According to Bloomberg, the internet giant has agreed to voluntarily change some of its business practices and settle allegations that it misused patents to thwart its opposition in the smartphone wars.
The FTC has been investigating whether Google deliberately skews results in favour of its own products. The decision is a massive blow to the likes of Yelp, Microsoft and Expedia, who all feel that they’ve been unfairly affected by the internet giant’s policies.
The concession made by Google will see it allowing advertisers to export data to other platforms and will also see it change the way it uses content from other websites.
The expected FTC decisions has drawn ire from the likes of FairSearch.org coalition, which includes Microsoft and Expedia:
“If the FTC fails to take decisive action to end Google’s anti-competitive practices, and locks itself out of any remedies to Google’s conduct that are offered in Europe later this month, the FTC will have acted prematurely and failed in its mission of protecting America’s consumers,” according to a FairSearch.org blogpost published yesterday.

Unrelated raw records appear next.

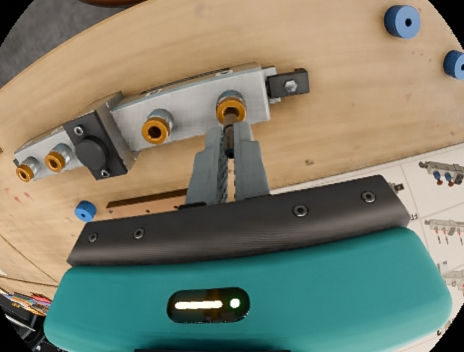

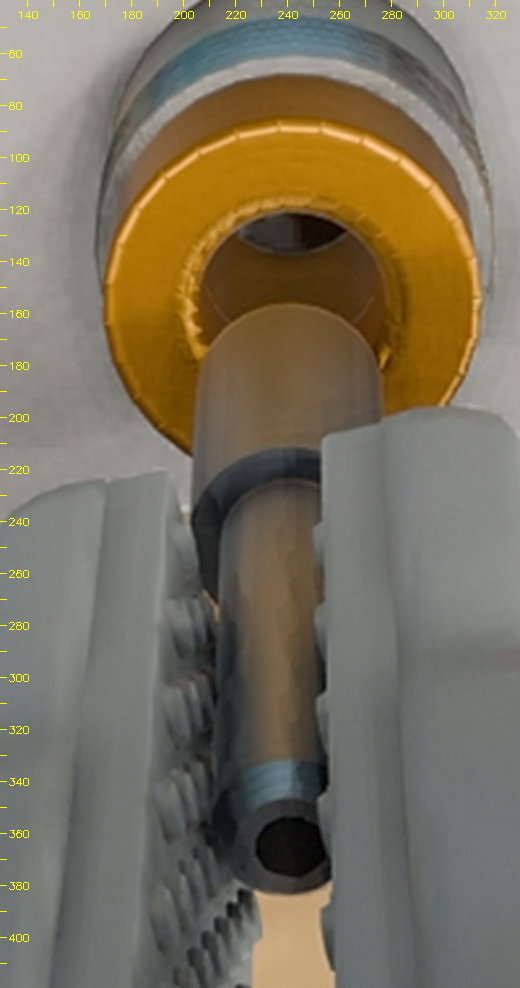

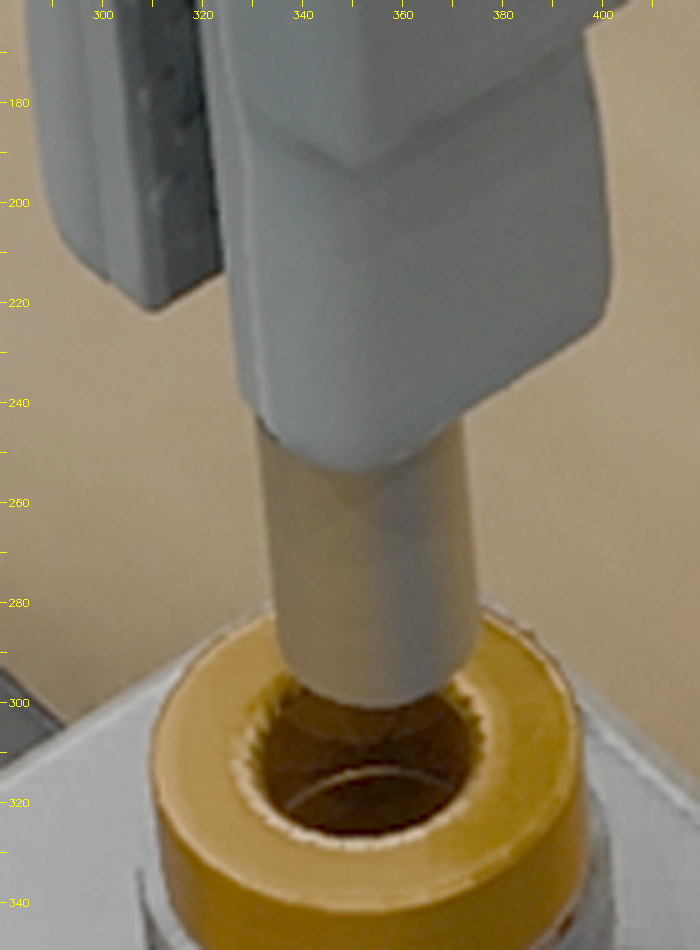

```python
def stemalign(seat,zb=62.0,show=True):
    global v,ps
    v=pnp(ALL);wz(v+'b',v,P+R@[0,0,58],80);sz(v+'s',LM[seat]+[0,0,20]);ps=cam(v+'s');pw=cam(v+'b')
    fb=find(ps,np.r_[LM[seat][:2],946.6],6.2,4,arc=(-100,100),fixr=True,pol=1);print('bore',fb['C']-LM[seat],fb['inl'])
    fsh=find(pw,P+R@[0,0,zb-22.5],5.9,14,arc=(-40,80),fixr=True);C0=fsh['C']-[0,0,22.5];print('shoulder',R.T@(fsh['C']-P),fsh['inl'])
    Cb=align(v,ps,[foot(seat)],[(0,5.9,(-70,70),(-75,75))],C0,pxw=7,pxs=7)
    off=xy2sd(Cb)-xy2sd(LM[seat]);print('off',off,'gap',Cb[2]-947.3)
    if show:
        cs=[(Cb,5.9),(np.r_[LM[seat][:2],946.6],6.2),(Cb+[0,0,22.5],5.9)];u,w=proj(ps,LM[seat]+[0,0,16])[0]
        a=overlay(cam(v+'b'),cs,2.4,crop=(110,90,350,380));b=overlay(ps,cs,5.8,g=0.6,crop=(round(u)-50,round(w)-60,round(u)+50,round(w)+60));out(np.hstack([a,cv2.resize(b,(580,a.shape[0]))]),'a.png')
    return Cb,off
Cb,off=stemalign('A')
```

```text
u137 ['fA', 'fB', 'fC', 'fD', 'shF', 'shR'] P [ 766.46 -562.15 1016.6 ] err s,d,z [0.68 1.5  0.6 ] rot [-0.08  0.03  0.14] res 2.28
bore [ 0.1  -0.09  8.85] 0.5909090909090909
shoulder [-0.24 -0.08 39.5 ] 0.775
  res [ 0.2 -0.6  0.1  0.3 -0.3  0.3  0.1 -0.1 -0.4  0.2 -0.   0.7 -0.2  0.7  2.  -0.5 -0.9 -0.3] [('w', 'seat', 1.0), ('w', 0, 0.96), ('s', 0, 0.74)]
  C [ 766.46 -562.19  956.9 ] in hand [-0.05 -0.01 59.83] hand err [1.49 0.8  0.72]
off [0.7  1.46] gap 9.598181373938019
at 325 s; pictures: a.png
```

Microsoft VP and deputy general counsel Dave Heiner meanwhile said that Google’s belief that the charges against it caused no harm to consumers was erroneous and that it was inconsistent in its own demands to other services:
Google often says that the antitrust offenses with which it has been charged cause no harm to consumers. Google is wrong about that. In this instance, for example, Google’s refusal deprives consumers who use competing platforms of a comparable experience in accessing content that is generally available on the Web, almost all of which is created by users rather than by Google itself. And it’s inconsistent, to say the least, with Google’s public insistence that other competing services, such as Facebook, should offer Google complete access to their content so they can index and include it on their search site.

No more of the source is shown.